Tarcísio esteve com Bolsonaro por cerca de duas horas. A visita teve início às 11h e terminou às 13h. De acordo com relatos, o comando da Papudinha fez uma deferência ao governador no local, em um gesto interpretado como reconhecimento institucional à autoridade estadual que compareceu à unidade.
Rotina
Conforme noticiou o portal Metrópoles, na coluna da jornalista Manoela Alcântara, a Polícia Militar do Distrito Federal (PMDF) enviou ao ministro do Supremo Tribunal Federal (STF) Alexandre de Moraes um relatório com informações sobre a rotina de Bolsonaro na Papudinha.
No documento, a PMDF informou que, nos últimos 15 dias, o ex-presidente caminhou por aproximadamente cinco horas e sete minutos. Além disso, realizou sessões de fisioterapia, recebeu atendimento médico e teve autorização para visitas, seguindo as regras determinadas pelo STF para o período de custódia.
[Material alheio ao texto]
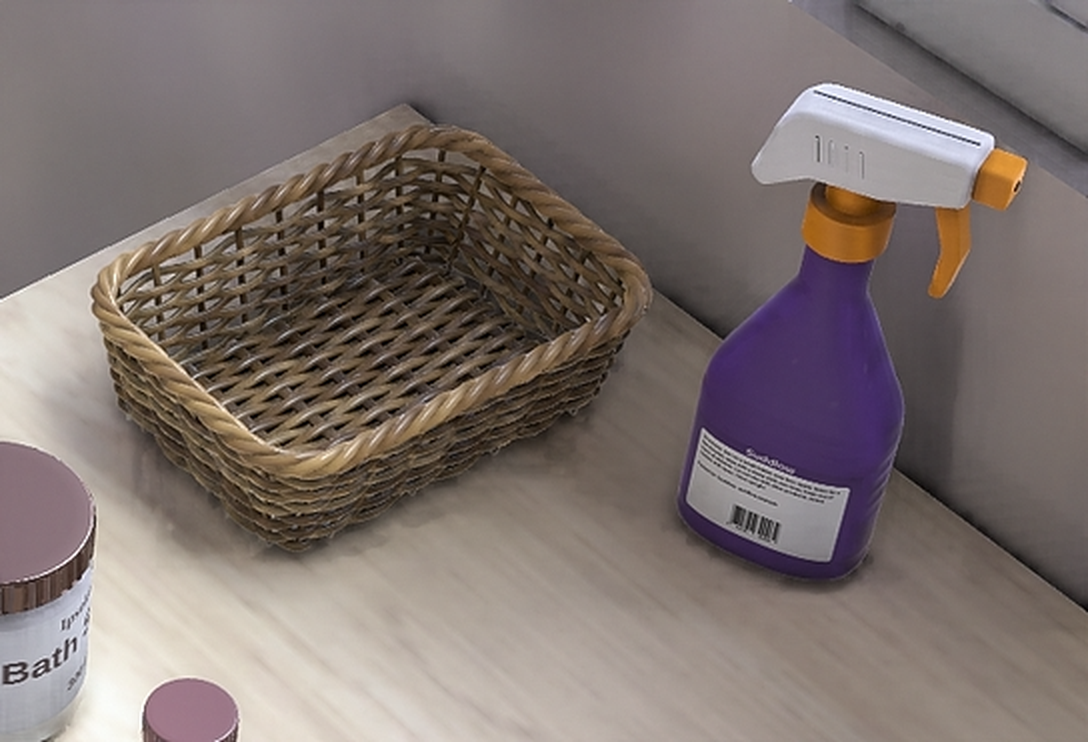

Segundo a Polícia Militar, os atendimentos prestados por profissionais da Secretaria de Estado de Saúde do Distrito Federal (SES-DF) consistiram, em sua maioria, em avaliações clínicas de rotina, com monitoramento do estado geral de saúde do detento e acompanhamento regular.
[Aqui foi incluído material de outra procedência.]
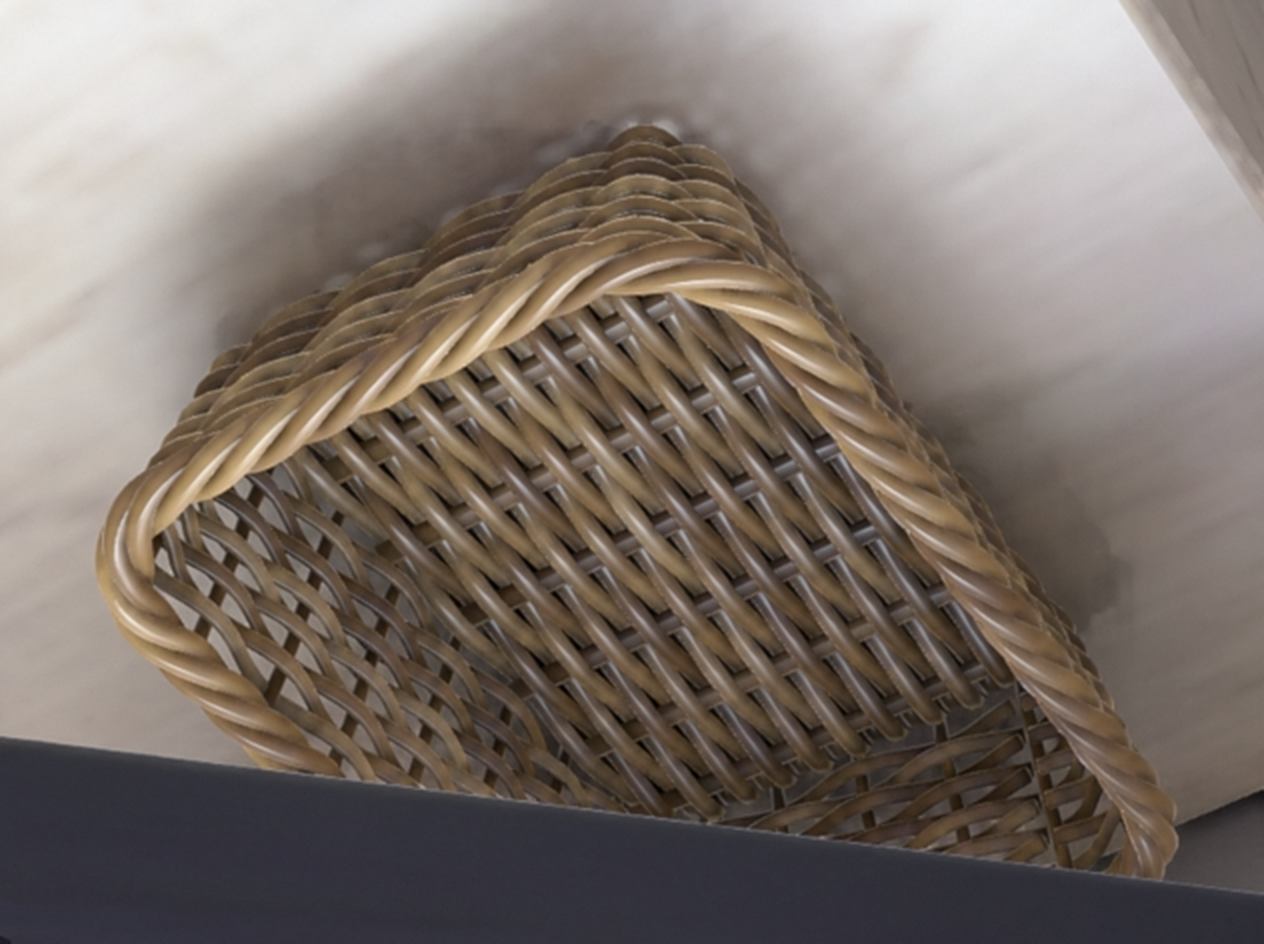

Bolsonaro cumpre pena de 27 anos e três meses de prisão após condenação pelo STF no âmbito da ação penal relacionada à trama golpista. Ele está sob custódia por determinação da Corte, que também estabelece as normas de visitas e de assistência religiosa. Entre os registros citados está a autorização que permitiu a ida do bispo Robson Rodovalho ao local. A assistência espiritual está prevista entre as prerrogativas constitucionais asseguradas a pessoas privadas de liberdade.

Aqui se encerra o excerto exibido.